Aparte de esto, ningún esfuerzo de disposición, imaginación o aplazamiento será aceptado como inocente o razonable.
Las discusiones peligrosas y perturbadoras que se vuelven cada vez más concretas y ganan altura constantemente en torno a la definición de ciudadanía turca, que es una disposición imperativa en la Constitución, tienen una función más destructiva y venenosa que la libertad de expresión y pensamiento, y nuestra expectativa sincera es que este caos malintencionado termine rápidamente.
Las dinámicas de caos de carácter regional son extremadamente efectivas y activas.
Los preocupantes conflictos que ocurren en las ciudades sirias de Latakia y Tartus muestran signos de propagación.
Se entiende que las provocaciones étnicas y sectarias con conexiones externas han sido encargadas de manera integral contra nuestro país por un lado y los países vecinos por el otro.
La arquitectura institucional global y regional, que mentes inconscientes y descaradas quieren arrastrar a una trampa de crisis profunda y sin control, está abierta a todo tipo de crisis y confusión.
El sistema internacional dominante y abarcador que se materializó después de la Segunda Guerra Mundial está al borde de la liquidación con golpes mortales.
Por el contrario, si se establecerá o no un mundo respetuoso con los principios de justicia, igualdad, equidad y dignidad, cuándo se determinará la hoja de ruta política y estratégica, y cómo se recuperará la desorganización y desintegración incontrolada observada en el campo de la democracia y el derecho, es un dolor común que concierne de cerca a cada persona, cada nación y cada país.

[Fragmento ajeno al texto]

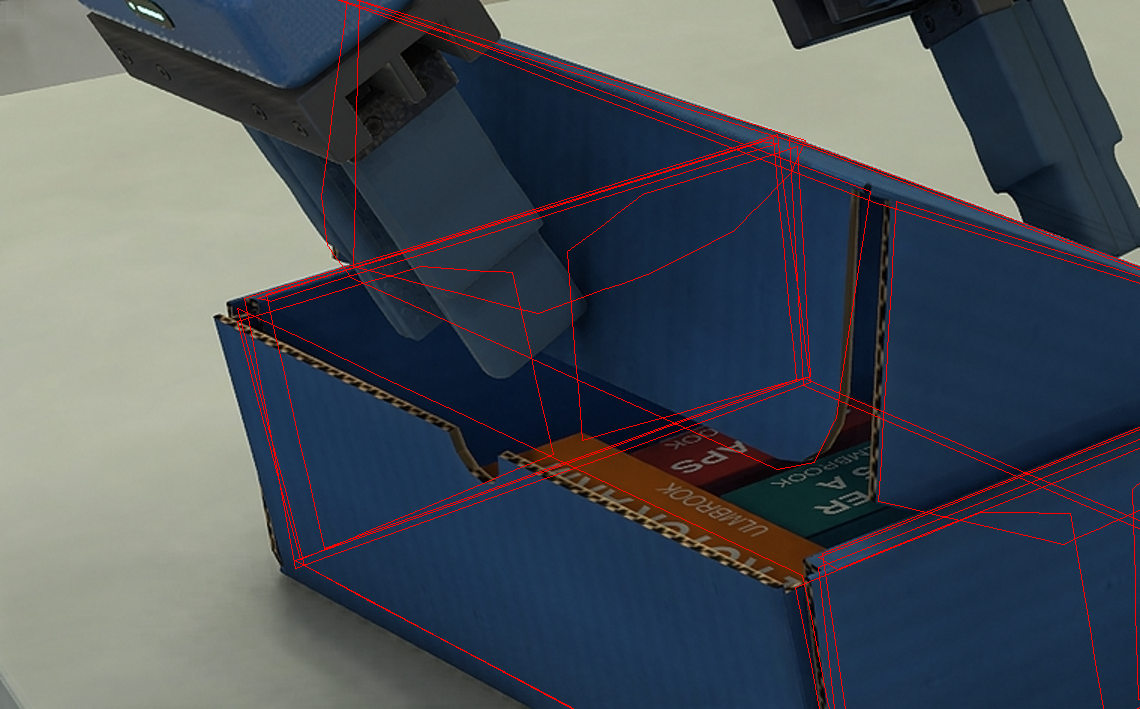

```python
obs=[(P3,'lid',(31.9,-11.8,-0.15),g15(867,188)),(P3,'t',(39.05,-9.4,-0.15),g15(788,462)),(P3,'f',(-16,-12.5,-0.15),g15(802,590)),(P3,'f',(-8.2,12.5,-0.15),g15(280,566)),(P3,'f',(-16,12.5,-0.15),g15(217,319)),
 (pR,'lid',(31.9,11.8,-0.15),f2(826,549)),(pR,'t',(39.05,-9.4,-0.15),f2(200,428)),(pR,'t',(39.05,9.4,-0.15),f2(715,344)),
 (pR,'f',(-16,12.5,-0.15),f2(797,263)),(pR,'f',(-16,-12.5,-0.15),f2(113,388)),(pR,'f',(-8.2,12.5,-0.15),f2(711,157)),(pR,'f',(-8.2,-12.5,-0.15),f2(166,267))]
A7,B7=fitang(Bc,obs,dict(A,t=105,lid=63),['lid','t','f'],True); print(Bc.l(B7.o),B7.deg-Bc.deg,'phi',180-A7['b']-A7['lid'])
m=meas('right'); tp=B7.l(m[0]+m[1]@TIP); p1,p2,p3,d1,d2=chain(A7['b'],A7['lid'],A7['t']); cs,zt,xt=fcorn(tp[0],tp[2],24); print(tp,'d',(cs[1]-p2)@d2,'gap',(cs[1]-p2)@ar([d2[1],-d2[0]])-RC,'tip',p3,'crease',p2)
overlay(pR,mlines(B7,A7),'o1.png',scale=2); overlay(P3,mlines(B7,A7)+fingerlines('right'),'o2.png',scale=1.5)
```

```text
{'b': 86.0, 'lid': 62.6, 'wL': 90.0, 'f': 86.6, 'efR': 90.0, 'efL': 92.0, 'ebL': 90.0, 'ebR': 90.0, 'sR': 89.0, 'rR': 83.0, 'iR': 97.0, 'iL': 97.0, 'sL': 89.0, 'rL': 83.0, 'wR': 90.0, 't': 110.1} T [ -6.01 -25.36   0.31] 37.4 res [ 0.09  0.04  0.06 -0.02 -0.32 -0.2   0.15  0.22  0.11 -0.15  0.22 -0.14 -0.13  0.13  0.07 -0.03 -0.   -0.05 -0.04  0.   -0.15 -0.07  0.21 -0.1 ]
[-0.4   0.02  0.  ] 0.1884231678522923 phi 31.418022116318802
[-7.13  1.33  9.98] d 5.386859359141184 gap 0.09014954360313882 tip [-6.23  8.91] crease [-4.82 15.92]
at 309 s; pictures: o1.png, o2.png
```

No hay duda de que Turquía, que ha consolidado su entorno de paz y tranquilidad interna con una cultura de hermandad y lo ha remachado con el honor nacional, añadirá fuerza a su poder y mostrará una resistencia adicional y continua contra las amenazas globales y regionales.
El Siglo de Turquía y de los turcos es el siglo de la paz y la tranquilidad.
El Siglo de Turquía y de los turcos es el siglo de la garantía nacional mientras el mundo se tambalea, el orgullo de la ley de hermandad milenaria, la oleada de corazones y la demostración de fuerza de nuestra noble nación de este a oeste, de norte a sur.
Por esta razón, la obediencia y lealtad al llamamiento histórico realizado por İmralı el 27 de febrero de 2025 es obligatoria para el PKK junto con otras extensiones y organizaciones afiliadas.
El objetivo de una Turquía sin terrorismo debe realizarse de inmediato, y el terrorismo debe ser arrancado y expulsado de nuestras vidas.
De lo contrario, quienquiera que porte armas ilegales pagará el precio de la manera más severa."